Note the ThresholdToBinary(), which is:

from sklearn.base import BaseEstimator, TransformerMixin

class ThresholdToBinary(BaseEstimator, TransformerMixin):
    def __init__(self, threshold=0.5):
        self.threshold = threshold

    def fit(self, X, y=None):
        return self

    def transform(self, X):
        return (X > self.threshold).astype(int)

This converts the KNN output (potentially a float between 0 and 1) to a binary 0/1.

The rest of the pipeline is the same as before. And the result:

Validation Accuracy: 0.9668016194331984

Yup, the same.

For MICE, I use ('imputer', IterativeImputer(max_iter=1000, random_state=42))
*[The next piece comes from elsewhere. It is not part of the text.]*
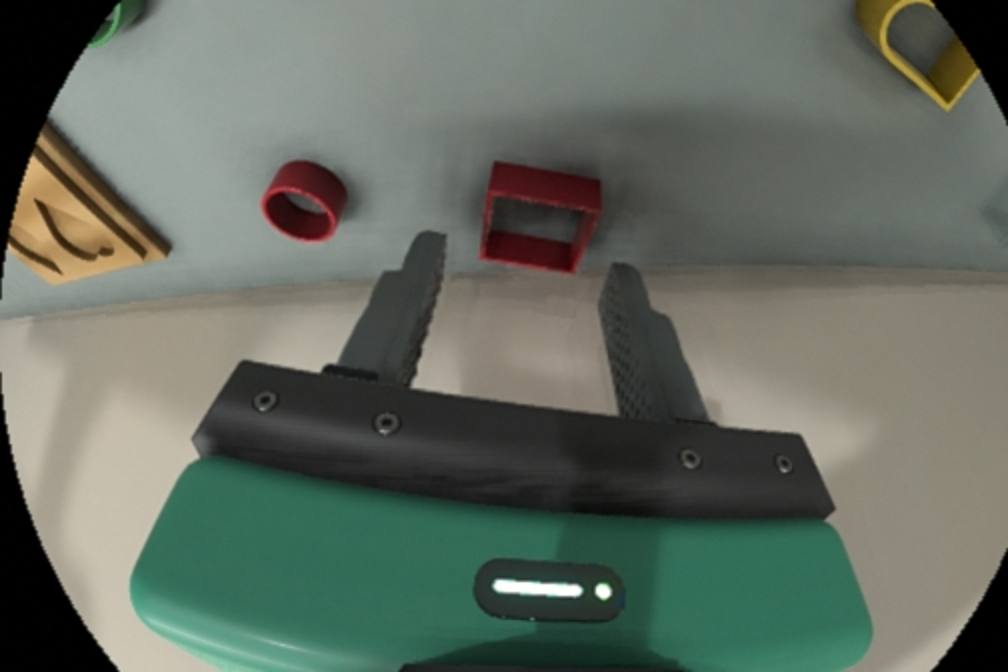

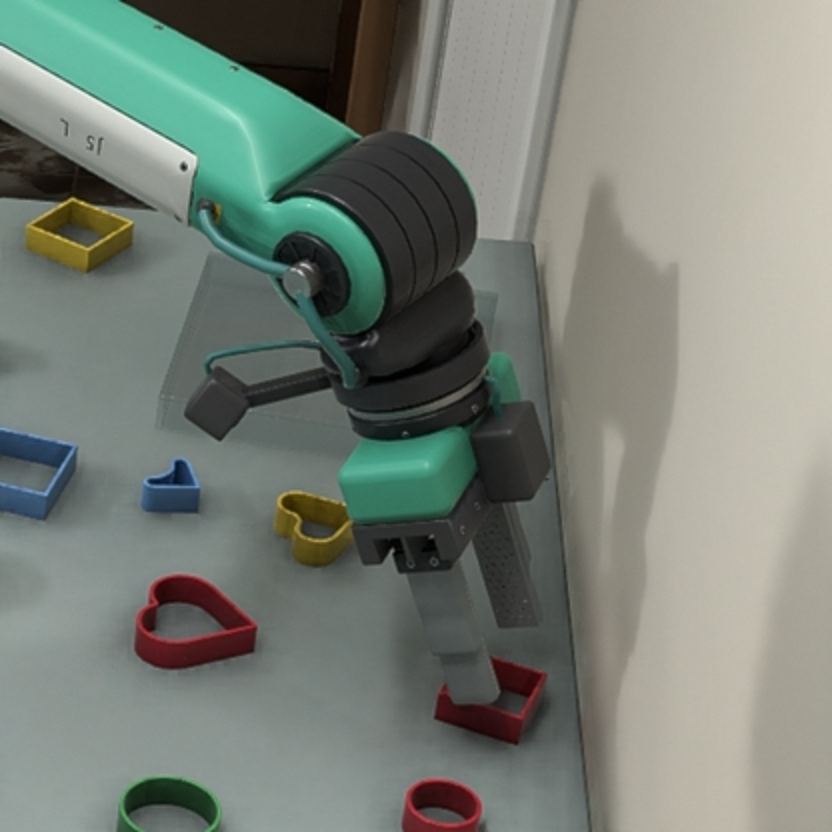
But, again, Validation Accuracy: 0.9668016194331984. Score? The same.

Something different: clustering

I was curious to see what would happen if, instead of predicting with a classifier, I used a clustering algorithm to group them into two clusters. It uses the preprocessor from before, meaning it needs the pre-mapped data. Then, instead of a clf, it uses a clusterer, which I set to 2 clusters. Then, fit against the manually processed data (no split), assign it to a column in the data, then add the original training data Personality values.

pipe = Pipeline([
    ('pre', preprocessor),
    ('clusterer', KMeans(n_clusters=2, random_state=42))
])

pipe.fit(X_4)
X_4['Cluster'] = kmeans_pipe.named_steps['clusterer'].labels_
df_train_cluster = X_4.join(y_4)
df_train_cluster[['Cluster','Personality']]

Some interesting results:

The clustering has mostly given the same as the Personality target (just inverted, as the clustering doesn’t know which is 0 and which is 1). Perhaps that’s good enough?

Another quick check:

df_train_cluster[['Cluster','Personality']].value_counts()

So for ~18000 the clustering matched the actual value in the training data, although in about 3% it was wrong - an ‘accuracy’ of 0.968528 (similar to the classifier algos). After inverting the mapping, i.e. .map({0:'Extrovert',1:'Introvert'}), I submitted, and got a score of:

0.974089

Surprisingly, exactly the same as the classifier!

Summary

All my models got >0.97, which is decent. For reference, in the competition, the current best score is 0.977327, so only a marginal improvement. I’m happy to leave it here.